Telle est en substance la question, ou plutôt la contradiction, que soulèvent plusieurs acteurs français du logiciel en ligne, suite à la révélation de deux contrats de grande ampleur. Le premier, révélé le 18 mars dernier par Next, concerne un marché public passé par l’Éducation nationale, qui prévoit au moins 74 millions d’euros d’achats de solutions Microsoft sur quatre ans, dans le prolongement de ses licences déjà existantes.
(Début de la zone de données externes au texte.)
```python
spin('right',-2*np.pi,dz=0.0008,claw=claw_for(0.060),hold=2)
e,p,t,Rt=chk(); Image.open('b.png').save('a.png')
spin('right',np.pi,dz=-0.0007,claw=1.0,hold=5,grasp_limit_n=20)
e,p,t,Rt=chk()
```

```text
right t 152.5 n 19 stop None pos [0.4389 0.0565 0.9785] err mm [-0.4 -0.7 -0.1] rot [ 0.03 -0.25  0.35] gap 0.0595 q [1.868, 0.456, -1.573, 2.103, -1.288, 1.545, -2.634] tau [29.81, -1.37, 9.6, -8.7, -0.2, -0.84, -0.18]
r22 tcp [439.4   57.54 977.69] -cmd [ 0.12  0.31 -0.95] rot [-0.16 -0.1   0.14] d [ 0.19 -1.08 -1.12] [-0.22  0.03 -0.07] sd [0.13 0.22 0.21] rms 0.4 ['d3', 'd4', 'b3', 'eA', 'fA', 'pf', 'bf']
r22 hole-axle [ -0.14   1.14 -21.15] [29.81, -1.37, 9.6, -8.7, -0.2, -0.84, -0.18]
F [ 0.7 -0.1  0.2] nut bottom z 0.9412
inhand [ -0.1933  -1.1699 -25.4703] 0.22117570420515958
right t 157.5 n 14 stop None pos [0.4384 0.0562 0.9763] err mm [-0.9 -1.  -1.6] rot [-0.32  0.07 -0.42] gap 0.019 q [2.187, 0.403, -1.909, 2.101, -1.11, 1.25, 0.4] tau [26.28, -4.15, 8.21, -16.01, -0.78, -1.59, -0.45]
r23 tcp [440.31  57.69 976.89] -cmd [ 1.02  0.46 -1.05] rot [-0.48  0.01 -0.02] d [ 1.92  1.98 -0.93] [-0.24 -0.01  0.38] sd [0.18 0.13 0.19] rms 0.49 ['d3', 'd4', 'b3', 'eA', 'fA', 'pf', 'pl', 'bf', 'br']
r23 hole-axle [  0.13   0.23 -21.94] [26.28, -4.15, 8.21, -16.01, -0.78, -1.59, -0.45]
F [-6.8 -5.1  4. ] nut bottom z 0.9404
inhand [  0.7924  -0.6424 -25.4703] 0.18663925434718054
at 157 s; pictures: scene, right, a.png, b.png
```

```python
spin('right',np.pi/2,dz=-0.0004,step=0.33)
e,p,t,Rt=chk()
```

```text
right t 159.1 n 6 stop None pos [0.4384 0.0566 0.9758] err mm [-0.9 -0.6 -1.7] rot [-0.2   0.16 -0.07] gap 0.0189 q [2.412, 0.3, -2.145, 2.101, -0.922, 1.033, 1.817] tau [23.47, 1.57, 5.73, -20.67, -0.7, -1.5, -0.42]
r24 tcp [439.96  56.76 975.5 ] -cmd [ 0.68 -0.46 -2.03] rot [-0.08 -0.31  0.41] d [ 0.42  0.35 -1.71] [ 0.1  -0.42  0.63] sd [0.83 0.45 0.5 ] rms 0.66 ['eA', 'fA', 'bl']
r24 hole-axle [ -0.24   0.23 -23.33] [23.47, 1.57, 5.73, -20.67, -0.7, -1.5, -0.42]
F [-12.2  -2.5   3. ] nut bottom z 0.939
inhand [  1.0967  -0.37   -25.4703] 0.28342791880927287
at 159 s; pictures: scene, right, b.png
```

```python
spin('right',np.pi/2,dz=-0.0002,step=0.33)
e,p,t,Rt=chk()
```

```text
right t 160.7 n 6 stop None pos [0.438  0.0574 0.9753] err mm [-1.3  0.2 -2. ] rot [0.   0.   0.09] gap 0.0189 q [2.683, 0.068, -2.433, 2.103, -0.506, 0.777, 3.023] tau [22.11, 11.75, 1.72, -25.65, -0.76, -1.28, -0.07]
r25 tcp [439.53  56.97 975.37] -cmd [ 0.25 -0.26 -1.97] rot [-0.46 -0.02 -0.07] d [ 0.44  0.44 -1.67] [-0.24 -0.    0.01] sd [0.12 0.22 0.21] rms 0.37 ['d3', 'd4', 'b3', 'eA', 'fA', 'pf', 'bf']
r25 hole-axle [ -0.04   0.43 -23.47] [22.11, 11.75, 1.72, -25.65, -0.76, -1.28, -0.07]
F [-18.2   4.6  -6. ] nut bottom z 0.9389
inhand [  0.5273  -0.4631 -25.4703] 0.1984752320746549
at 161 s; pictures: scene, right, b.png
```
Le second est à mettre au crédit de l’École Polytechnique, sous tutelle du ministère des Armées, qui ambitionne elle aussi de s’équiper chez Microsoft, avec une migration déjà programmée des messageries internes, y compris au sein des laboratoires qui travaillent sur des sujets de défense ou de recherche de pointe.
Le logiciel français réagit vertement
Ces deux annonces concomitantes (et sans lien direct) ont très rapidement fait réagir le Conseil national du logiciel libre, dont le coprésident a pesté mardi dernier dans nos colonnes, avant qu’un communiqué plus formel ne vienne exiger « l’arrêt immédiat des migrations vers Microsoft 365 ».
« Ces décisions (…) révèlent une ignorance coupable des enjeux de souveraineté numérique et une violation caractérisée des obligations légales en matière de protection des données », écrit le CNLL dans un communiqué du 20 mars. L’association Hexatrust, qui réunit quelque 120 sociétés du numérique autour des questions de cloud de confiance, sonne la charge le même jour.
« Au moment où le contexte international nous rappelle les risques qui pèsent sur l’espace numérique de notre pays, comment justifier que l’on confie les données de notre système éducatif et de recherche à des solutions extra européennes en permanence ? C’est d’autant plus incompréhensible que la France dispose aujourd’hui d’une filière d’excellence en cybersécurité et en cloud souverain, capable de protéger nos infrastructures sensibles et d’offrir des espaces collaboratifs numériques qui respectent nos standards par conception. Il est temps que nos dirigeants comprennent que la souveraineté numérique n’est pas un slogan, mais une condition essentielle de notre autonomie stratégique, une condition vitale pour faire grandir nos entreprises de la FrenchTech », déclare ainsi Jean-Noël de Galzain, PDG de l’éditeur de logiciels de sécurité Wallix et président de l’association.
Les deux structures rappellent l’incongruité de ces deux contrats à l’aune de la loi ESR de 2013, qui impose l’usage prioritaire des logiciels libres dans l’enseignement supérieur et la recherche, ou des directives de la Direction interministérielle du numérique (Dinum) qui, en 2021, interdit le déploiement d’Office 365 dans les administrations.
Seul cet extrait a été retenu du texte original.